The BFI Player is one of the best streaming services not enough people notice, notes Alasdair Stuart. It’s carefully curated, frequently updated and has a range of movies, incredible short films and a huge library of newsreel. Every time I go in there I find something new and interesting and I especially love how it’s become a component of the BFI’s seasons.

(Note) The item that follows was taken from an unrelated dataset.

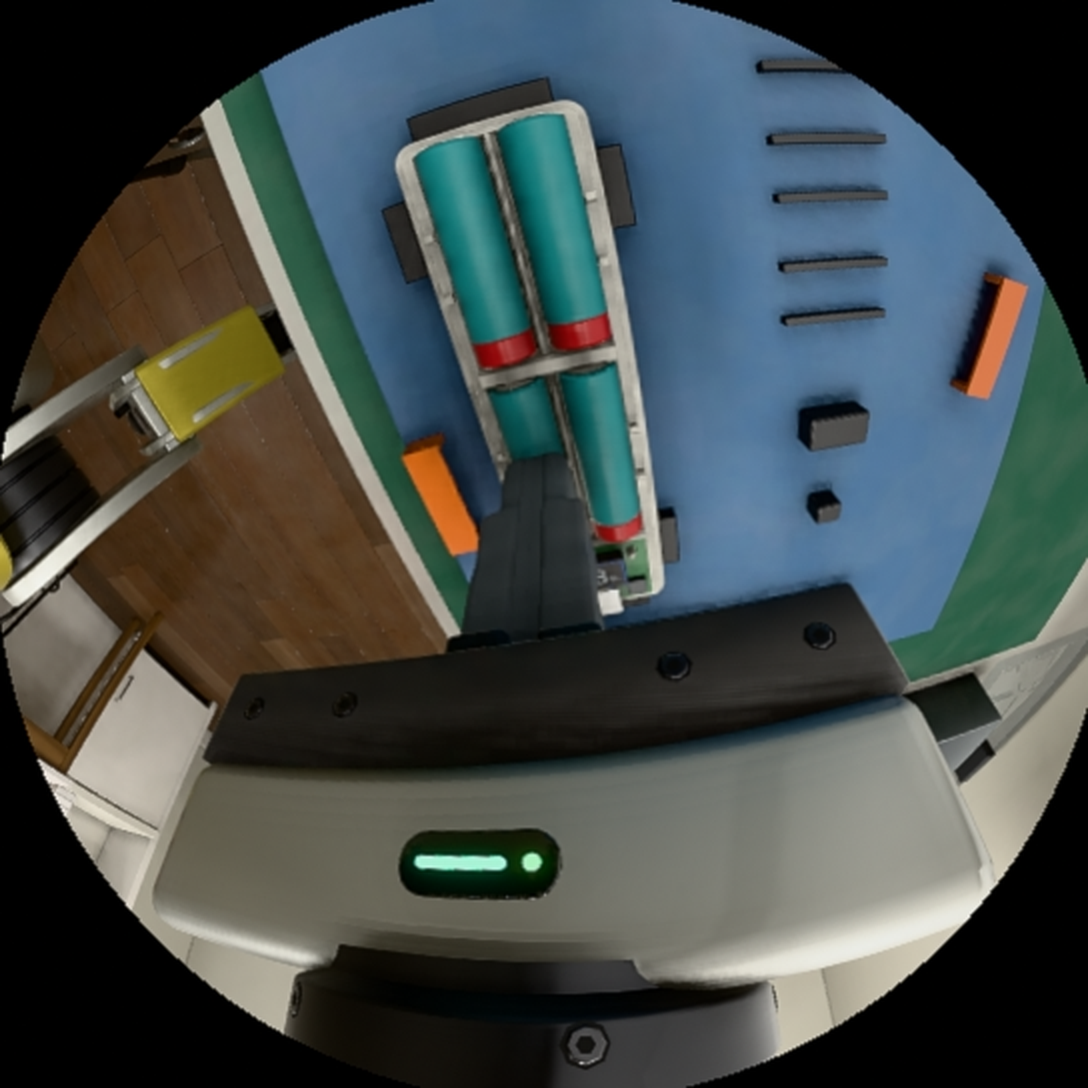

That’s true of Art of Action, a season running across the last two months of this year at multiple locations across the UK. BFI Southbank in London is a big part of that but it’s incredibly refreshing, and inspiring, to see a body like the British Film Institute work so hard to ensure that places outside the capital city are well served too. Here’s some of the UK-wide events tying in:
- Broadway Cinema’s action mini season designed for Under-25s and marginalised audiences, which will include a day of Robin Hood screenings to mark Nottingham’s Robin Hood Marathon.
- Call to Action, a programme curated by Reclaim the Frame that centres women of colour working in front of and behind the camera in the action genre, from the 90s to the present day. Comprising special events with guests including stunt performer Ayesha Hussian, panel conversations, demos and screenings, Call to Action will tour venues including Hackney Picturehouse, Dukes at Komedia Picturehouse (Brighton), Glasgow Film Theatre and Midlands Art Centre (Birmingham).
- Cromarty Kicks Ass, a tightly packed season of films run by Cromarty Community Cinema in the Highlands, Scotland, will address themes of justice, revenge, honour and the global desire to have the cinema shake with action, alongside parkour and capoeira demonstrations and workshops, and a free outdoor screening of a Jackie Chan classic accompanied by a live musician and torchlight lion dance.
- Exeter Phoenix: Smash The Glass, which will celebrate the women who have advanced action cinema both on and off-screen, delivered in partnership with Girls on Film critic and broadcaster Anna Smith, with collaborations from Plymouth Art Cinema.
- Fabrica in Brighton will deliver Creative Action, a weekend-long festival empowering young people aged 16-25, women and people of marginalized genders by repositioning the cultural significance of action films for audiences. The festival will engage these groups through partnerships with women, non-binary and queer-friendly martial arts clubs, a programme of shorts from local and international animators and a collaboration with their young film programmers’ group, Fresh Perspectives.
- The ninth edition of Fighting Spirit Film Festival, with martial arts shorts and features presented alongside martial arts and weapons demonstrations, a martial arts workshop and seminars on choreographing a short action sequence.
- Hyde Park Picture House Leeds’s programme exploring the history of car races and chases in global cinema, featuring talks and Q&As with academics, car enthusiasts and stuntwomen, plus a day-long educational session as part of Hyde Park Picture House’s Film School strand.
- The Magic Lantern screening Point Break alongside the local surf community in Tywyn with entertainment including a live band and a party; The General with live musical accompaniment and trips on the Talyllyn steam railway; martial arts demos, a free sword fighting workshop and Welsh filmmaker Garth Evans’ RAID II.
- MilkTea’s ESEA In Action, at Brixton Ritzy in London and City Screen in York, which will showcase a program of East and Southeast Asian (ESEA) cinema with their programme theme, Black x Asian cultural crossover, in partnership with Dark Matter.
- Mitchell Arts Centre’s celebration of the ‘original Hollywood action hero’, Buster Keaton, with enhanced screenings featuring live musical accompaniment from musician Meg Morley and an introduction from local film historian Ray Johnson.
- Queen’s Film Theatre Belfast’s programme spanning the breadth of the genre with special events including a celebration of women in action with film journalist Helen O’Hara, a stage combat demonstration by fight director Philip Rafferty, and an action all-nighter curated by QFT’s LUMI programmers.
Of particular interest to SFB readers should be Polity Society, last year’s self described ‘joyful kung fu Bollywood epic’ and a long over due re-release for Kathryn Bigelow’s surf-noir action classic, Point Break. If you’ve never seen it, you’re in for a treat. Also, your theories about what John Wick did before becoming the baba yaga are about to change radically.
More details can be found at
https://www.bfi.org.uk/news/bfi-unveils-major-uk-wide-new-season-art-action
and even more will be announced soon. The season runs October-December 2024.